Creating Local Energy is a great investment. Encouraging and empowering people to take local actions (whether it is buying locally, volunteering, or other things) binds together the local fabric of a community. Putting systems into place that either reduce on-site energy usage or generate power on site generally require hiring a local contractor or purchasing a piece of equipment. This means dollars circulating in the local economy. Investments in Local Energy do not need to be the lowest cost – instead they need to have the greatest economic, social and environmental benefits per dollar invested. To move out of this recession, we can invest our human Local Energy and some funds in Local Energy projects that support local businesses and build local economies. Local Energy empowers communities to work together to make effective investments, leveraging the support and incentives offered by utilities and the state and federal governments.
Here are some examples of high-return investments in Local Energy:
Energy Evaluation and Guidance Services: On-site surveys conducted by expert technicians to identify Local Energy investment opportunities, with follow up assistance in project scoping and hiring contractors
Weatherization: Contractors (or Do-It-Yourselfers) seal leaks in buildings’ walls, windows and insulation
Energy Efficiency Upgrades: Installation of systems like lights, control systems and appliances that give better performance and use less energy
Heat Pumps: Devices that heat or cool indoor environments by concentrating and moving the heat out of or into the ground or the outside air
Individual Solar: Equipment or strategies in individual buildings that use the sun’s energy to create electricity, heat water, or warm indoor air
Community Solar: Multiple community members pool their resources to invest in a single solar system to provide electricity on a municipal site.
These are only a few examples. All of these examples require the human kind of Local Energy to accomplish, because they require some effort and focus by individuals and community members. All of these involve investing some funds in supplies, equipment, and installation labor. All of these can be supplied locally within communities, and will have multiplier effects within local economies, as the money circulates. All of these pay positive dividends to the owners of the systems over time in the form of reduced utility energy bills. All of these contribute to national energy security and reduced dependence on foreign oil. All of these reduce emissions. All of these are part of larger solutions.

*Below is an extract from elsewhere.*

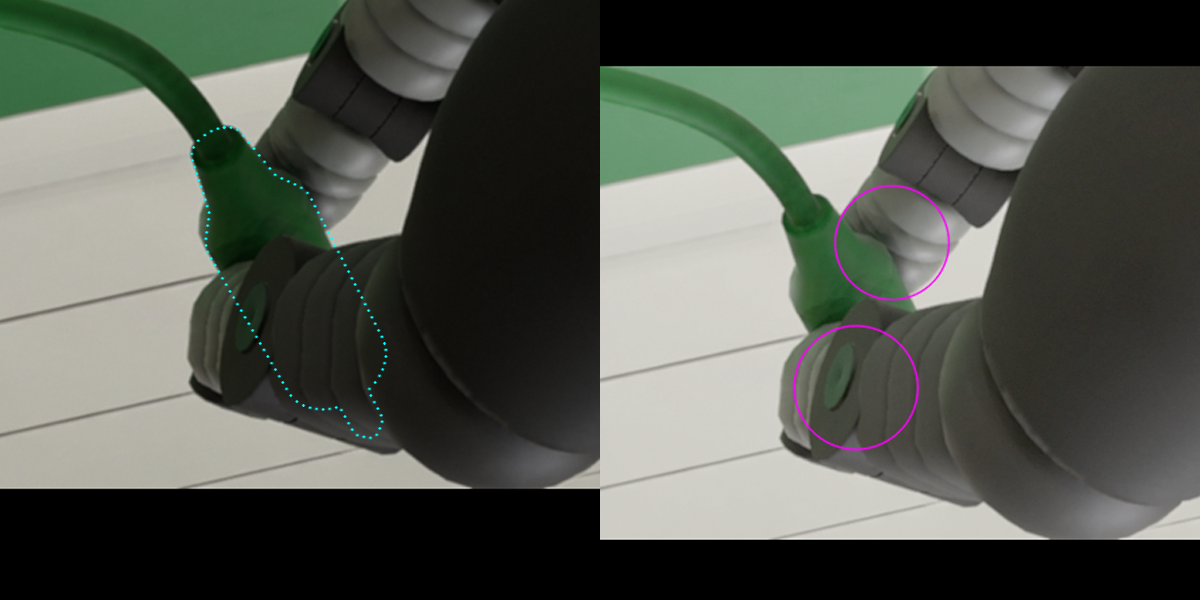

Distributed: Energy savings and on-site generation are distributed or spread across many locations, creating benefits for each site. Likewise, human Local Energy is spread throughout communities.

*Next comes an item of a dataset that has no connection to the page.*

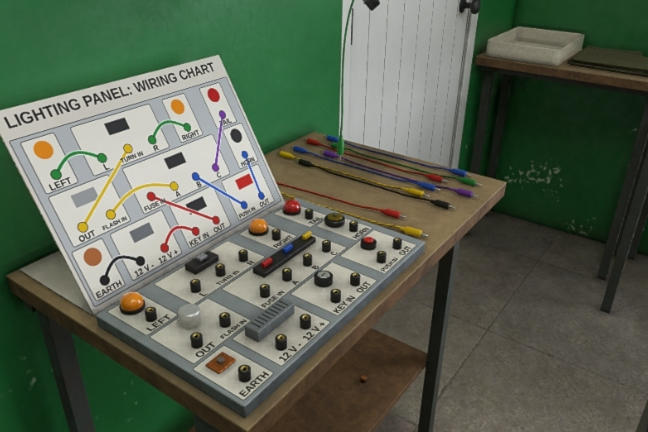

Open: Anyone and everyone is able to create Local Energy, work with or for others to do so, and reap the benefits.
Transparent: The purposes behind Local Energy are clear, and strategies, successes, and lessons learned are shared for everyone else’s benefits.
Collaborative: There is no monopoly or competition for Local Energy – it is an abundant, renewable resource that can be created everywhere and therefore community partners can work together.
Efficient: Energy not purchased is money saved and Local Energy created.
Smart: Creative, effective, appropriate solutions reign in Local Energy, and ever-faster advances in IT systems are empowering automatic and user-based control systems to boost efficiency.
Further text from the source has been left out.